O dia de ontem, todos sabem, foi aclamado como histórico no Brasil: pela primeira vez, depois de inaugurada a República (cuja condução, ao longo de seu século e pouco, teve mais de latino-americano que de americano ― somos americanos, apesar de tudo, por pertencimento a um continente batizado de América, situado entre os oceanos Pacífico e Atlântico), uma mulher foi empossada como presidente após ter sido escolhida por maioria nas urnas. Era feriado, 1º de janeiro, Dia da Confraternização Mundial. Um dia em tese de descanso, a perder de vista, apesar das diferenças de fuso horário. Por aqui, o descanso foi mesmo só em tese ― teses por terminar não costumam dar descanso. E eu me perguntava, lá pelas tantas, com a cabeça esgotada, que obstinação é essa que não deixa uma pessoa largar o serviço mesmo num dia em que poderia, em tese, fazê-lo. Muitas outras pessoas trabalharam ontem, há categorias profissionais e serviços que não podem parar. E aí já tenho a resposta, que me traz junto um sentimento curioso de solidariedade. Mas uma estranha calma me vem ao me dar conta da privilegiada localização geográfica do meu continente: entre o Atlântico e o Pacífico. O primeiro eu posso conferir a hora que quiser.

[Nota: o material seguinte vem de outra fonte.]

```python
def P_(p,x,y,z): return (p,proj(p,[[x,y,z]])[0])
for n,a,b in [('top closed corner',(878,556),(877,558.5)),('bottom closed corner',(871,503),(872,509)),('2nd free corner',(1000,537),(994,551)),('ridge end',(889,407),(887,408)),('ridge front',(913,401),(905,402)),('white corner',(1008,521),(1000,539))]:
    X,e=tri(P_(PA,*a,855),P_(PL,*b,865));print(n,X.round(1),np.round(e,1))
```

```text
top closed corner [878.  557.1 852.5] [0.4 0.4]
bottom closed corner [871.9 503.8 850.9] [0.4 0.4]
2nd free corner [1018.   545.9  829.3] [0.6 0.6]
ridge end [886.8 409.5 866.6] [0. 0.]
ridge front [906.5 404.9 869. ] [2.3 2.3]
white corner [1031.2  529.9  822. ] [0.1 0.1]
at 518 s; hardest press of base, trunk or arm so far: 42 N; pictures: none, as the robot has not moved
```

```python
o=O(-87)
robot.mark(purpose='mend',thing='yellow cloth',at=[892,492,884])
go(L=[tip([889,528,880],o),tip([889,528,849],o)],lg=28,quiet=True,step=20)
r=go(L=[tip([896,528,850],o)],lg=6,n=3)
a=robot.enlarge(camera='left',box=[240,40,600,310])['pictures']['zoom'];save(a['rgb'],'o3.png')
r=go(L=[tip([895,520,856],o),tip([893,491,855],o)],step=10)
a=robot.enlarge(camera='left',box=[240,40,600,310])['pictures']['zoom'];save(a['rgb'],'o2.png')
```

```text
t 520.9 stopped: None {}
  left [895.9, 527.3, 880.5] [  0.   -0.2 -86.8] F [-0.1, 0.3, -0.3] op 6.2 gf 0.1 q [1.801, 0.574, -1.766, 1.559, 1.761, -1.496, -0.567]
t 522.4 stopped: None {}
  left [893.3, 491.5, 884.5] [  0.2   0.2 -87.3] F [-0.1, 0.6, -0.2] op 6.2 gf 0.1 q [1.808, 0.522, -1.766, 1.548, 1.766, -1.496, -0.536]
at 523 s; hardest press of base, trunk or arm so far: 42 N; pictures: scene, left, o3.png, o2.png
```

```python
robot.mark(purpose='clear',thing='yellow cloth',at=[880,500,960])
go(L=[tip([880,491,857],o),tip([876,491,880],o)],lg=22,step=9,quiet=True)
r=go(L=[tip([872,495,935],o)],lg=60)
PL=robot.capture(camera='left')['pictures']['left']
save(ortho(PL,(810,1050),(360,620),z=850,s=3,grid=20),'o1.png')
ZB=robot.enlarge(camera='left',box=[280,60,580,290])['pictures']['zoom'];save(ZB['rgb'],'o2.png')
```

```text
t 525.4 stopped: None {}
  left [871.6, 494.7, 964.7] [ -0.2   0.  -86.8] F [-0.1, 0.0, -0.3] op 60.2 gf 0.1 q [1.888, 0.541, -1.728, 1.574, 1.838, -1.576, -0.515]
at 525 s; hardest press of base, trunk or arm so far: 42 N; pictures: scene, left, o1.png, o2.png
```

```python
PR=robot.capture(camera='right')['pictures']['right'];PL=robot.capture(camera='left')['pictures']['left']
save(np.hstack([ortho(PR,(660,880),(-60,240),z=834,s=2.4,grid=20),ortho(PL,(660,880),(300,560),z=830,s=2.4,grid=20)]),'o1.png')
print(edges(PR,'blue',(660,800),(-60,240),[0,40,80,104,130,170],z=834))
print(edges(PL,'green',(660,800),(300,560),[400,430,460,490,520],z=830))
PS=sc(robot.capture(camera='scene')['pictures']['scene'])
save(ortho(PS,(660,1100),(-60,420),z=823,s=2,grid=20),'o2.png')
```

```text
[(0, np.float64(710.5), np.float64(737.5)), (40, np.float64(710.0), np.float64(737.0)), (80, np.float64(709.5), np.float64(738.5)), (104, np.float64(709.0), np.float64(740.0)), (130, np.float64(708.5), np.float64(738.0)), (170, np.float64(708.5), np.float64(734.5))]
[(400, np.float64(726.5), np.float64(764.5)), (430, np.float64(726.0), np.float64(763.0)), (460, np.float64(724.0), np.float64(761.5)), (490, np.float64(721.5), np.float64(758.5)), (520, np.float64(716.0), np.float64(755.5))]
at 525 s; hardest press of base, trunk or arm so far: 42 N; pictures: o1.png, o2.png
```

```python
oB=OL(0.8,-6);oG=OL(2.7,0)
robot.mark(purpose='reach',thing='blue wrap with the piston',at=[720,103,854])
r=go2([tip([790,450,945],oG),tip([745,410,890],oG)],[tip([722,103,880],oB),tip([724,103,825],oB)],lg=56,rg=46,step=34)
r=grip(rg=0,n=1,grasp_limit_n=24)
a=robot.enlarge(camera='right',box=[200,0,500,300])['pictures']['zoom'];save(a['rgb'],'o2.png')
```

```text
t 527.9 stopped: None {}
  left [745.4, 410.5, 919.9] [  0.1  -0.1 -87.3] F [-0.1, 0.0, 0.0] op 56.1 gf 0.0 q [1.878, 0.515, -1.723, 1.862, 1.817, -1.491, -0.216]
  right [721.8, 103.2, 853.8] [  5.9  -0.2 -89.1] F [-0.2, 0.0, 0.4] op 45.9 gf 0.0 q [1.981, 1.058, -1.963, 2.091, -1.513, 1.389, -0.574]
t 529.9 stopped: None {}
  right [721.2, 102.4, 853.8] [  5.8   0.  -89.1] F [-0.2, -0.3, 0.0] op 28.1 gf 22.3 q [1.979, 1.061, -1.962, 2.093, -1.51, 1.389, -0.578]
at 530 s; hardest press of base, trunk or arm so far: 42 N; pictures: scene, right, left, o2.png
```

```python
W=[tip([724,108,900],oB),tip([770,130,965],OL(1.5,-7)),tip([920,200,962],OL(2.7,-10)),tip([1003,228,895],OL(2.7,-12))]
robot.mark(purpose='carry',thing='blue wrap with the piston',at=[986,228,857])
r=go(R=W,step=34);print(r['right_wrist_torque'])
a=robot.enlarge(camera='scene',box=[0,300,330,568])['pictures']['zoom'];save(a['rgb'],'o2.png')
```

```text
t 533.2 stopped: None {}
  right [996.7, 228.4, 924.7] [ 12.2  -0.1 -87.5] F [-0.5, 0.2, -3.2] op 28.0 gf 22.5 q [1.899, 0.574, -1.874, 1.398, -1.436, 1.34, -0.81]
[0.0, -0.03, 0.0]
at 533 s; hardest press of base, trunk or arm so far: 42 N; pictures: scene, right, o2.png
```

O segundo está aqui, incorporado como fuso horário e algo mais deste espaço, para que eu não me esqueça, nunca, de duas coisas, pelo menos: meu absurdo desejo de paz, paz íntima, pessoal, que de forma alguma se confunde com ausência de conflitos; a relatividade de quase tudo nesse mundo (pois há algo de tirânico no que é absoluto, e tiranias dão pouco espaço ao que é relativo). Vejo o Atlântico, imagino o Pacífico: oceanos da praia do meu desejo. Se há uma coisa que devo a esta tese e a Sérgio Buarque de Holanda, do muito que aprendi e tenho por aprender, foi a conquista da poesia, América esquiva até então às minhas investidas de leitura, poesia de que Sérgio Buarque foi leitor privilegiadíssimo, um dos melhores que esse país já teve, sem dúvida, e um dos mais atentos e cuidadosos da poesia de Manuel Bandeira, desde a primeira hora modernista.
Oceano
Olho a praia. A treva é densa.
Ulula o mar, que não vejo,
Naquela voz sem consolo,
Naquela tristeza imensa
Que há na voz do meu desejo.
E nesse tom sem consolo
Ouço a voz do meu destino:
Má sina que desconheço,
Vem vindo desde eu menino,
Cresce quanto em anos cresço.
― Voz de oceano que não vejo
Da praia do meu desejo...
Ulula o mar, que não vejo,
Naquela voz sem consolo,
Naquela tristeza imensa
Que há na voz do meu desejo.
E nesse tom sem consolo
Ouço a voz do meu destino:
Má sina que desconheço,
Vem vindo desde eu menino,
Cresce quanto em anos cresço.
― Voz de oceano que não vejo
Da praia do meu desejo...
BANDEIRA, Manuel. Estrela da vida inteira. 20.ed. Rio de Janeiro: Nova Fronteira, 1993, p. 64-65.